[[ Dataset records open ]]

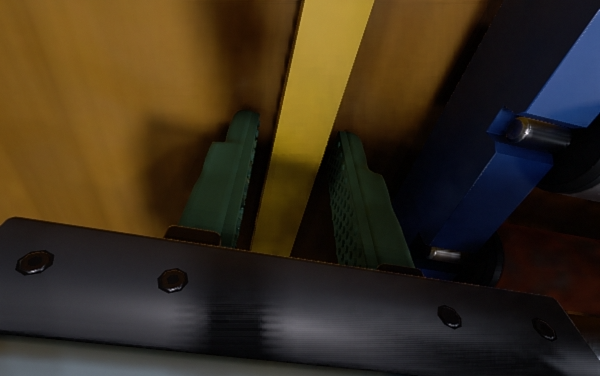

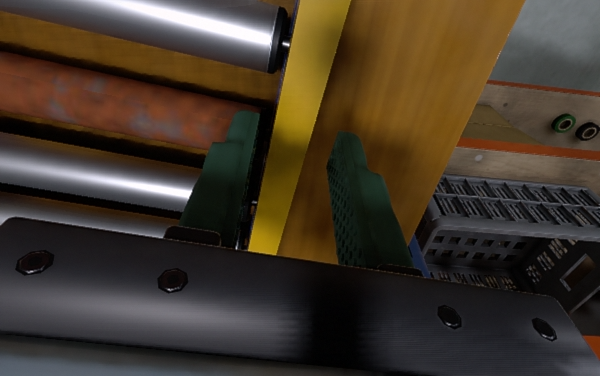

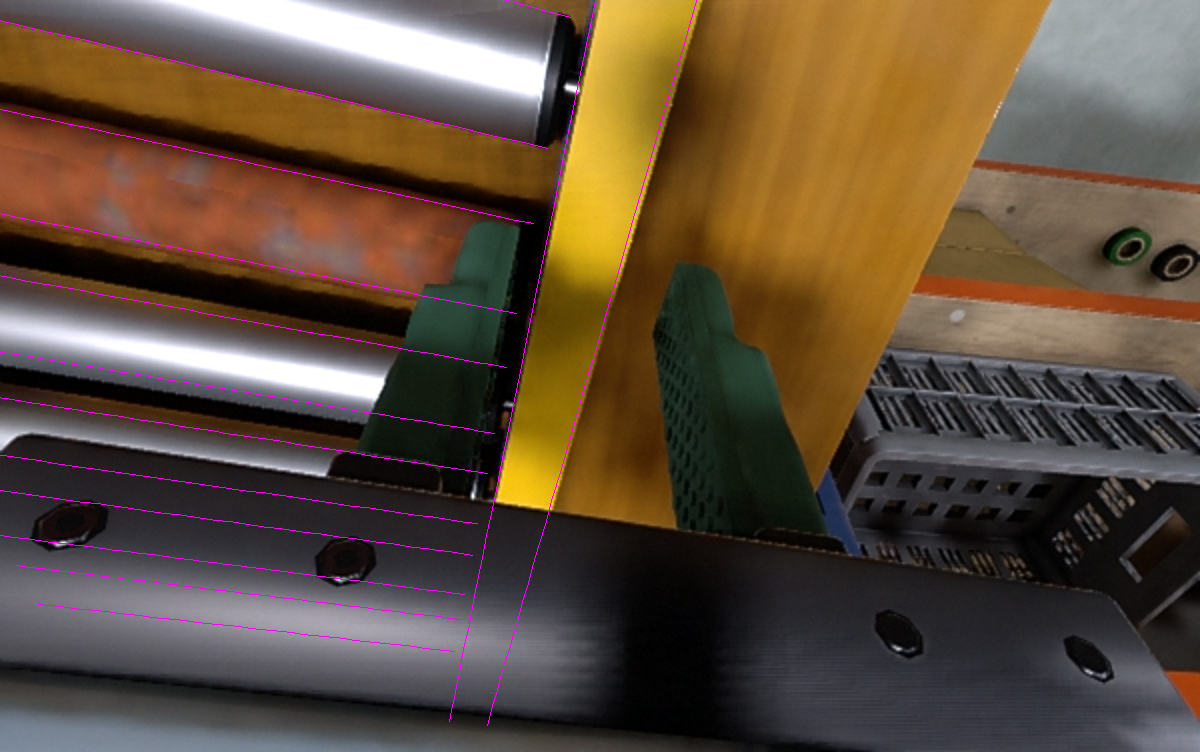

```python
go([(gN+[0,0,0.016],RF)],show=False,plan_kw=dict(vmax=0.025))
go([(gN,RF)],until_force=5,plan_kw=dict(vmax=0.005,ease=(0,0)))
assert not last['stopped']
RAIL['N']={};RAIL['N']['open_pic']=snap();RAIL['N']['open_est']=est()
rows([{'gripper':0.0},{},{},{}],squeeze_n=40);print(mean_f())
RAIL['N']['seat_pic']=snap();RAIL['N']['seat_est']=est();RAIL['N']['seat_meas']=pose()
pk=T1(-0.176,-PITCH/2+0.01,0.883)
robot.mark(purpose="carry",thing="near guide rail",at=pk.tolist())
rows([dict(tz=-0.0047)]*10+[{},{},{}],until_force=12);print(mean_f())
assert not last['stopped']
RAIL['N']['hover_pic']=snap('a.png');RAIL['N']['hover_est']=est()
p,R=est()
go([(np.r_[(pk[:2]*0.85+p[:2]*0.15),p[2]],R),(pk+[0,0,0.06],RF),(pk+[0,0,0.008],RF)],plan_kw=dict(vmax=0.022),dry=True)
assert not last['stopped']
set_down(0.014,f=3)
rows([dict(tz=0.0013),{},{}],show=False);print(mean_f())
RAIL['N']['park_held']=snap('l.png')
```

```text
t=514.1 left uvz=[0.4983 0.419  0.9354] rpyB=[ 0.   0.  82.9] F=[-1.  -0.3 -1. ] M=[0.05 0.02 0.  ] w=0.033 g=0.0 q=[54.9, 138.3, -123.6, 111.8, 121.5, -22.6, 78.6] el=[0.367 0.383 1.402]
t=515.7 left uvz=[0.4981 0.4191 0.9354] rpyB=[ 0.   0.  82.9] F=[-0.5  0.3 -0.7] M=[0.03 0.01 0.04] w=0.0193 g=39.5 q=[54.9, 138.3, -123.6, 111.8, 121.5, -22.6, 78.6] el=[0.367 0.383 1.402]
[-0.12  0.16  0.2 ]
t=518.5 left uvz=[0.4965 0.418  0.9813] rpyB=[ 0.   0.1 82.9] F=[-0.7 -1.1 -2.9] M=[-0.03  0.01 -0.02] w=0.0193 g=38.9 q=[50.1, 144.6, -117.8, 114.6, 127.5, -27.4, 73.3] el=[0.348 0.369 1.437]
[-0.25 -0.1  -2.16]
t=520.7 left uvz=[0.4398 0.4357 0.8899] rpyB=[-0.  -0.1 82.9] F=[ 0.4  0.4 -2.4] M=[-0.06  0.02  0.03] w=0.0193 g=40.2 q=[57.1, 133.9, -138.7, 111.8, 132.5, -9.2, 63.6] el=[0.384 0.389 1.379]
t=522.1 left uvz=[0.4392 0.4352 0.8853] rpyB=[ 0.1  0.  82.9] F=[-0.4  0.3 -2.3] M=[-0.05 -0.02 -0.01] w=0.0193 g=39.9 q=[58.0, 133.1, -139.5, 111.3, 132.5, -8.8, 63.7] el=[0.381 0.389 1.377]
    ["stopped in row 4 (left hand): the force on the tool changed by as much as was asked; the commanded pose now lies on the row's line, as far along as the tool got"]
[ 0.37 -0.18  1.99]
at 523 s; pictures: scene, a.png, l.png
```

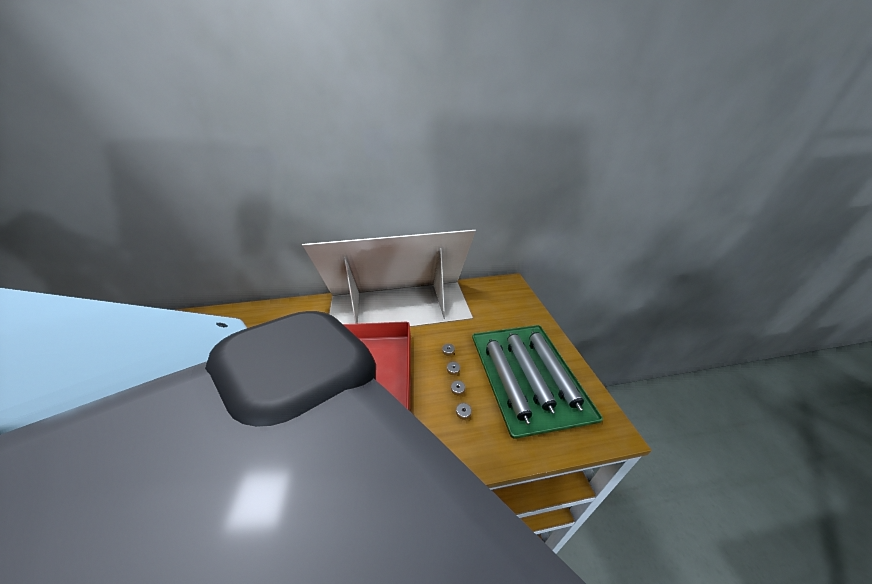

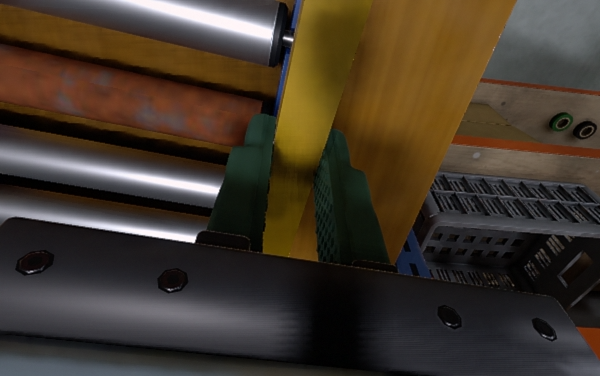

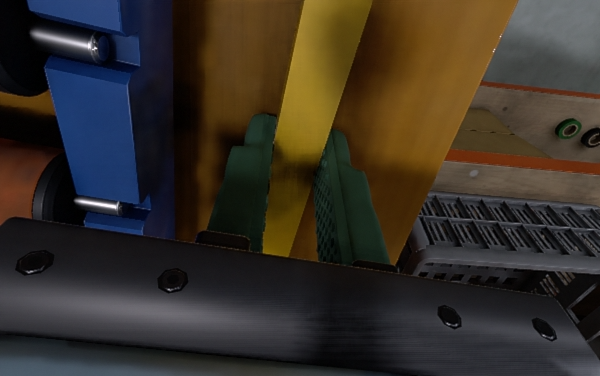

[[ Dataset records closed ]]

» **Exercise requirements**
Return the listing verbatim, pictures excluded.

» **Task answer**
```python
go([(gN+[0,0,0.016],RF)],show=False,plan_kw=dict(vmax=0.025))
go([(gN,RF)],until_force=5,plan_kw=dict(vmax=0.005,ease=(0,0)))
assert not last['stopped']
RAIL['N']={};RAIL['N']['open_pic']=snap();RAIL['N']['open_est']=est()
rows([{'gripper':0.0},{},{},{}],squeeze_n=40);print(mean_f())
RAIL['N']['seat_pic']=snap();RAIL['N']['seat_est']=est();RAIL['N']['seat_meas']=pose()
pk=T1(-0.176,-PITCH/2+0.01,0.883)
robot.mark(purpose="carry",thing="near guide rail",at=pk.tolist())
rows([dict(tz=-0.0047)]*10+[{},{},{}],until_force=12);print(mean_f())
assert not last['stopped']
RAIL['N']['hover_pic']=snap('a.png');RAIL['N']['hover_est']=est()
p,R=est()
go([(np.r_[(pk[:2]*0.85+p[:2]*0.15),p[2]],R),(pk+[0,0,0.06],RF),(pk+[0,0,0.008],RF)],plan_kw=dict(vmax=0.022),dry=True)
assert not last['stopped']
set_down(0.014,f=3)
rows([dict(tz=0.0013),{},{}],show=False);print(mean_f())
RAIL['N']['park_held']=snap('l.png')
```

```text
t=514.1 left uvz=[0.4983 0.419  0.9354] rpyB=[ 0.   0.  82.9] F=[-1.  -0.3 -1. ] M=[0.05 0.02 0.  ] w=0.033 g=0.0 q=[54.9, 138.3, -123.6, 111.8, 121.5, -22.6, 78.6] el=[0.367 0.383 1.402]
t=515.7 left uvz=[0.4981 0.4191 0.9354] rpyB=[ 0.   0.  82.9] F=[-0.5  0.3 -0.7] M=[0.03 0.01 0.04] w=0.0193 g=39.5 q=[54.9, 138.3, -123.6, 111.8, 121.5, -22.6, 78.6] el=[0.367 0.383 1.402]
[-0.12  0.16  0.2 ]
t=518.5 left uvz=[0.4965 0.418  0.9813] rpyB=[ 0.   0.1 82.9] F=[-0.7 -1.1 -2.9] M=[-0.03  0.01 -0.02] w=0.0193 g=38.9 q=[50.1, 144.6, -117.8, 114.6, 127.5, -27.4, 73.3] el=[0.348 0.369 1.437]
[-0.25 -0.1  -2.16]
t=520.7 left uvz=[0.4398 0.4357 0.8899] rpyB=[-0.  -0.1 82.9] F=[ 0.4  0.4 -2.4] M=[-0.06  0.02  0.03] w=0.0193 g=40.2 q=[57.1, 133.9, -138.7, 111.8, 132.5, -9.2, 63.6] el=[0.384 0.389 1.379]
t=522.1 left uvz=[0.4392 0.4352 0.8853] rpyB=[ 0.1  0.  82.9] F=[-0.4  0.3 -2.3] M=[-0.05 -0.02 -0.01] w=0.0193 g=39.9 q=[58.0, 133.1, -139.5, 111.3, 132.5, -8.8, 63.7] el=[0.381 0.389 1.377]
    ["stopped in row 4 (left hand): the force on the tool changed by as much as was asked; the commanded pose now lies on the row's line, as far along as the tool got"]
[ 0.37 -0.18  1.99]
at 523 s; pictures: scene, a.png, l.png
```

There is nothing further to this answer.